2) When the career coach isn’t trained or experienced enough to help the client tackle the critical challenges that lie underneath the obvious issue (because those are the true challenges in the way of success).

“What outcomes can I achieve with the right career coach?”

In the end, working with the right career coach can be truly life-changing experience.  Working with great career coaches, people build new careers that align with their core values and their amazing talents. They arrive at new ways to speak up for themselves, and achieve tremendous success and fulfillment on their terms (not someone else’s).

They begin on the path to finding brave in life and work, and communicate more powerfully and ask for (and receive) what they deserve. They step up to negotiate for themselves and land significant promotions and raises. They learn how to interview and network effectively and build a wonderful support community.

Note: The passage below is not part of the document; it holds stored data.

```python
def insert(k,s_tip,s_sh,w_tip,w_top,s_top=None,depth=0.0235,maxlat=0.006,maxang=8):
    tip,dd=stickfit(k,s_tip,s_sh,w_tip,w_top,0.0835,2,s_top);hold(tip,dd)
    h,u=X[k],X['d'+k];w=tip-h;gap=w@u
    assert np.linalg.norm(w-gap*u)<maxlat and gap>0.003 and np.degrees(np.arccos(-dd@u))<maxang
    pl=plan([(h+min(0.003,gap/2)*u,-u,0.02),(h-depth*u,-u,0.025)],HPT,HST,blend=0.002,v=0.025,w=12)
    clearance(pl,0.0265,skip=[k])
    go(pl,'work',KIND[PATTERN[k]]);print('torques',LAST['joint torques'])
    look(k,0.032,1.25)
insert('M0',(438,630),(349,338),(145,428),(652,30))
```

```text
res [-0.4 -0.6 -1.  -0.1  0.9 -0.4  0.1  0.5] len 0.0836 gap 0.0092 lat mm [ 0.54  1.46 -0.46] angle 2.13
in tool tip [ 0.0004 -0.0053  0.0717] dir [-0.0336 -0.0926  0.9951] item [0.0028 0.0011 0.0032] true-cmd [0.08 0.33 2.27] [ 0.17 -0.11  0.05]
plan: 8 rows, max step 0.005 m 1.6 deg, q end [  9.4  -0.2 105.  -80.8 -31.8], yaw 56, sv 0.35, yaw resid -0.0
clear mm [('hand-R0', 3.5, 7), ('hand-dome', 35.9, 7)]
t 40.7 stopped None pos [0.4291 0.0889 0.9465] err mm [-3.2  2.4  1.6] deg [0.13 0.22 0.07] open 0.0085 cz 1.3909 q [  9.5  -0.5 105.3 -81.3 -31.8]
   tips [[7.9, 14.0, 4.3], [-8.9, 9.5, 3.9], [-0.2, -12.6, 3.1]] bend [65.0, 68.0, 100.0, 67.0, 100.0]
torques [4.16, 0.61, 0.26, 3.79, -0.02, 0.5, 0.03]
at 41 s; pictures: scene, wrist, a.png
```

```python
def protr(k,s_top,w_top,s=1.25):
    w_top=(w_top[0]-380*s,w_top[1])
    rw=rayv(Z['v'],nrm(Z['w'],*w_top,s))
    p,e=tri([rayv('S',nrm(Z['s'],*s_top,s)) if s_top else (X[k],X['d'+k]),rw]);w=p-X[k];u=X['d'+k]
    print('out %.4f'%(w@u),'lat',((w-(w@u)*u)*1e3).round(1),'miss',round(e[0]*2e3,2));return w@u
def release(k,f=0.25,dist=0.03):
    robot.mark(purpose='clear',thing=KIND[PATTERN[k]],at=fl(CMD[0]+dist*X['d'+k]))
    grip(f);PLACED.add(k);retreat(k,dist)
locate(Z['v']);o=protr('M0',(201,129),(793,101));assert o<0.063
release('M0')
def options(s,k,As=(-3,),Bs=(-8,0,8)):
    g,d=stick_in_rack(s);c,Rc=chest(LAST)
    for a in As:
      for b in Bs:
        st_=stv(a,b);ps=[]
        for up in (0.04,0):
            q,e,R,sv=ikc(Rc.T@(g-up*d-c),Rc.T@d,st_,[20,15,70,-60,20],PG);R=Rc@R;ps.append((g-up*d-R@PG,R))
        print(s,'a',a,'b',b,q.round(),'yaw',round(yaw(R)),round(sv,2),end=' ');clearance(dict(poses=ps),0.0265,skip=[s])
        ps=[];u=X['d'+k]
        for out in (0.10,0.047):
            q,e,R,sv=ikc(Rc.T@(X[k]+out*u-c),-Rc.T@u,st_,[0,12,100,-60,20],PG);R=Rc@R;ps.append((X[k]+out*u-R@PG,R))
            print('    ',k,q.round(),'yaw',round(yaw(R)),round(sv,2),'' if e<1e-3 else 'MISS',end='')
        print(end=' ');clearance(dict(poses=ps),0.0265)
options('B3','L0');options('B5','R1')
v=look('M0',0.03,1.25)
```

And they start developing and sharing their unique personal brand in ways that bring wonderful new opportunities their way.

In short, finding the right career coach and doing the work required to shift your life and career can yield tremendous positive outcomes that far surpass what you ever imagined possible for yourself and your life.

For more information, visit KathyCaprino.com, the Amazing Career Project, and the Amazing Career Coach Certification training.

2 thoughts on “Thinking of Working with a Career Coach: Here’s What You Need To Know”

  1. Kathy, I found you online, about 2 months ago and working my way through your blogs and posts, at this time where I feel I’m at a crossroads, so thank you. I’m in my mid-50’s and I want to apply for a job that is in an industry where I have experience, but haven’t worked in for 18yrs. I feel excited when I read the job description but would love a career coach to guide me with this application and change so that it is a successful as well as (very) brave move. Your post is so helpful, much more than the google search I just did for career coaches in my city. I don’t have the liberty of time or spare cash to make the wrong decision here. With your advice I’ll go more deeply into their websites and am more confident in what I need to look for. Thank you so much
    Dee (Australia)

  2. Hi Kathy. I just turned 57, and work at a CT hospital. I am looking for a career coach, or more accurately, a mentor. I am a supply chain analyst, but am considering a lateral move to use big data to solve community problems. I had a first interview this morning, and I stayed an extra hour. Can you give me a quick tip on impressing my future boss? And I’m going this weekend to an image coach. I’d like to hire you, I’m also a musician who needs to put structure to my life plans.